Ein zentraler Punkt: Beim Reizdarmsyndrom ist nicht das Organ krank, sondern die Regulation gestört.

Physiotherapie – Bewegung, Atmung und Regulation

Auch wenn es auf den ersten Blick ungewöhnlich klingt: Physiotherapie spielt beim Reizdarm eine wichtige Rolle. Ziel ist nicht nur die Mobilisation der Bauchorgane, sondern die Förderung der vegetativen Selbstregulation und eine Beruhigung des überreizten Systems.

Therapeutische Schwerpunkte:

  • viszerale Techniken zur Entlastung von Spannung in Bauch und Zwerchfell

  • Mobilisation von Becken, LWS und Iliosakralgelenken

  • Atemtherapie zur Aktivierung des parasympathischen Systems (Vagus)

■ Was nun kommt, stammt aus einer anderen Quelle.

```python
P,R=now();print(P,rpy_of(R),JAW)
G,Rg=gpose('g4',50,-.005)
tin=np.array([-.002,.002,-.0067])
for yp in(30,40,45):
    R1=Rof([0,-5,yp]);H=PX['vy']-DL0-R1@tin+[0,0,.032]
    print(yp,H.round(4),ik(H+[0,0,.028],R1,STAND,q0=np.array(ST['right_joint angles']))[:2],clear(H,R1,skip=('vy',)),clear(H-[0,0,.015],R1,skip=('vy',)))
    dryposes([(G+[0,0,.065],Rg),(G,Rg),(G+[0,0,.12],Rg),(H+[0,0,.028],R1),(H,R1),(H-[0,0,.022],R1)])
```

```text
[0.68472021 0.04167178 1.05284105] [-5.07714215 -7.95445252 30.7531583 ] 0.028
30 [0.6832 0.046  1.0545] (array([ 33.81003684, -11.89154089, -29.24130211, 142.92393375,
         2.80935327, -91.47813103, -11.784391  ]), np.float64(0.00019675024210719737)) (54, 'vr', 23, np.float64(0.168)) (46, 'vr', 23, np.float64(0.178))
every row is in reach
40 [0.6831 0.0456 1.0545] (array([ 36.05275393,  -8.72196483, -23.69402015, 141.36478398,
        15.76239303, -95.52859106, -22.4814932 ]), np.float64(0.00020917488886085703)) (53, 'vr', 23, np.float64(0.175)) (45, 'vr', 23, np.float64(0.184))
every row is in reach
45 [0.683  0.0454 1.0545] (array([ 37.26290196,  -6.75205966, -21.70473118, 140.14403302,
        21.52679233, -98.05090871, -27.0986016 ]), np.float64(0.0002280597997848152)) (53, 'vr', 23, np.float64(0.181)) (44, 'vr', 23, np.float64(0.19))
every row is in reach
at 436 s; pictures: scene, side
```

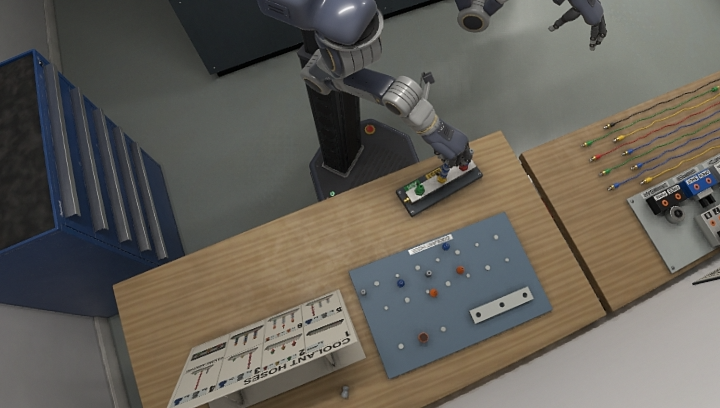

  • Medical Yoga und sensomotorische Übungen zur vegetativen Stabilisierung

  • Stressreduktion durch Bewegung und Körperarbeit

Prinzip: Der Darm folgt dem Tonus – und wenn der Körper lernt zu entspannen, beruhigt sich oft auch die Verdauung.

Ergotherapie – Reizmanagement im Alltag

Beim Reizdarmsyndrom geht es nicht nur um Ernährung und Medikamente – sondern auch um Alltagsstrukturen, Stressverarbeitung, Reizreduktion und emotionale Bewältigung. Hier kommt die Ergotherapie ins Spiel.

Ergotherapeutische Ansätze:

  • Pacing und Tagesstrukturierung zur Vermeidung von Überforderung

  • Umgang mit Triggern (z. B. Arbeitsplatzstress, soziale Unsicherheit, unregelmäßige Abläufe)

  • Training von Selbstfürsorge und Achtsamkeit

  • Anleitung zu Entspannungstechniken, z. B. PMR oder Körperreise

  • Ressourcenorientierte Alltagsstrategien und Belastungssteuerung

Ziel: Den Alltag wieder aktiv gestalten – trotz oder gerade mit einem empfindlichen Bauch.

Biopsychosozial verstehen – der Mensch im Mittelpunkt

Bei Hockenholz betrachten wir das Reizdarmsyndrom nicht als Magen-Darm-Problem, sondern als Ausdruck eines gestörten Zusammenspiels zwischen Nervensystem, Bewegung, Körpergefühl und Alltagserleben.

Unser ganzheitlicher Ansatz beinhaltet:

  • Aufklärung über die Darm-Hirn-Achse

  • Förderung vegetativer Balance durch Bewegung, Atmung und Berührung

  • Schulung von Körperwahrnehmung und Selbstregulation

  • Stärkung der Selbstwirksamkeit und psychosozialen Ressourcen

  • Integration von Psychosomatik und funktioneller Körpertherapie

Fazit: Reizdarm ist behandelbar – mit dem richtigen Ansatz

Das Reizdarmsyndrom ist kein Schicksal, sondern eine funktionelle Herausforderung, die sich positiv beeinflussen lässt – wenn wir den Körper wieder in Balance bringen. Physio- und Ergotherapie bieten hier wirkungsvolle Werkzeuge: zur Beruhigung des Nervensystems, zur Stärkung des Körpergefühls und zur Rückgewinnung von Sicherheit und Kontrolle im Alltag.